The defendant answered denying the allegations of the complaint, and further answering averred that the plaintiff is one of the board of directors of the defendant corporation, which had full charge of the construction of said canal, and that any negligence which there might have been in the construction of the canal was done with the full approval and knowledge of the plaintiff and by the plaintiff as a representative of the defendant. It was further averred in the answer that if said land was injured at all it was by the seepage from an old ditch known as the old Noble ditch, and by the careless and negligent manner in which the plaintiff had irrigated the said land by reason of over-irrigating the same until the same had become swampy and spongy. It is further averred that any seepage water which may have arisen upon the lands of plaintiff had arisen solely from the seepage water from another canal known as the Payette Valley Irrigation and Power Company's canal, situated above the canal of the defendant.

By way of amended answer the defendant alleged more and particularly the facts claimed to constitute plaintiff's estoppel on a question of his being a director of the defendant company during the period of the construction of said canal.

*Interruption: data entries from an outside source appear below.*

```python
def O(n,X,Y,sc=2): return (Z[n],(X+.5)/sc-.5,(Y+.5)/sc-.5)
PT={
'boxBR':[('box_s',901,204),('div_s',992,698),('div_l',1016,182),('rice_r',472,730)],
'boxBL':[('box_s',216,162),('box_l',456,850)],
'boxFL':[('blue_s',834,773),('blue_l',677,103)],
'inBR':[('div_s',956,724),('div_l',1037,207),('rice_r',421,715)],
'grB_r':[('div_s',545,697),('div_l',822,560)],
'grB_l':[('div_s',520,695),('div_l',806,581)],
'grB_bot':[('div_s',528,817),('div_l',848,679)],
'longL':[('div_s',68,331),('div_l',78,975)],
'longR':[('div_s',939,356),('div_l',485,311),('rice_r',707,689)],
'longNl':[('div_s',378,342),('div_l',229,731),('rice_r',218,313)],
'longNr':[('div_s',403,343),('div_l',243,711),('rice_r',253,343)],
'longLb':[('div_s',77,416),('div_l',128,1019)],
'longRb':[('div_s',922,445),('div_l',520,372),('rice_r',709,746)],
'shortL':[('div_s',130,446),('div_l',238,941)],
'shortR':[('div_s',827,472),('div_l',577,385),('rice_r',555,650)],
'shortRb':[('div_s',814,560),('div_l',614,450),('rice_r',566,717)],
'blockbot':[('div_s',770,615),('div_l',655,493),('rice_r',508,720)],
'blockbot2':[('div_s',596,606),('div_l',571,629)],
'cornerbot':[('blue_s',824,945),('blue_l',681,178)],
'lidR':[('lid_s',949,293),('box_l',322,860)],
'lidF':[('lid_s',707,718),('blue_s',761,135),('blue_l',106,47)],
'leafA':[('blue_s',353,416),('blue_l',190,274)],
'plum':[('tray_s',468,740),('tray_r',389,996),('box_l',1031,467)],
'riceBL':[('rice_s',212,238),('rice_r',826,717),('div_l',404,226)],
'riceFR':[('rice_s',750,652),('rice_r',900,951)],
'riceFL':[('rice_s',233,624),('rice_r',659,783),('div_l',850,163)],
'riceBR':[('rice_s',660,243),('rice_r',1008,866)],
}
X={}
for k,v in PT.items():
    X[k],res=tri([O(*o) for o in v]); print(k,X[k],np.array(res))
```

The issues thus made were tried before the court with a jury and the jury returned a verdict for the defendant, and sometime thereafter a judgment for costs was entered in favor of the defendant. The plaintiff thereafter moved for a new trial on the ground of newly discovered evidence, insufficiency of the evidence to justify the verdict, that the verdict was against law and of certain errors in law occurring at the trial and excepted to by the plaintiff. Said motion was denied. The appeal is from the order denying said motion.

Five errors are assigned on which a reversal of the order denying a new trial is based. The first is the insufficiency of the evidence to justify the verdict.

On a review of the evidence we are satisfied that the plaintiff was entitled to a judgment for nominal damages at least. And the court erred in not granting a new trial on that ground.

The second error assigned is that of striking out testimony of the appellant Stuart and Issac Neal and rejecting the testimony offered by Neal and other witnesses showing and offering to show the voluntary opening of a wastegate to turn off water from said canal in order to relieve the breaks in said canal as a part of the mismanagement of the same.

Mismanagement was alleged in the complaint, and we think the evidence referred to had a tendency, at least, to establish that fact, and the court erred in striking out and rejecting any pertinent testimony upon that issue.

Counsel for respondent contend that the evidence above referred to related to the willful act of the ditch-walker and had no tendency to establish the alleged negligent management of said ditch by the defendant, as it is not shown that the defendant had any knowledge of or approved or acquiesced in said act of the ditch-walker. We take it that the act of the ditch-walker in opening the gate to relieve the ditch was the act of the company, and not willfully done for the purpose of injuring the appellant, and if damage was done thereby the company would be liable. The company would certainly be liable for the negligent and careless acts of their servant, whom they had put in charge of said canal, in his management thereof, where his acts were done with a view of protecting the property of the company.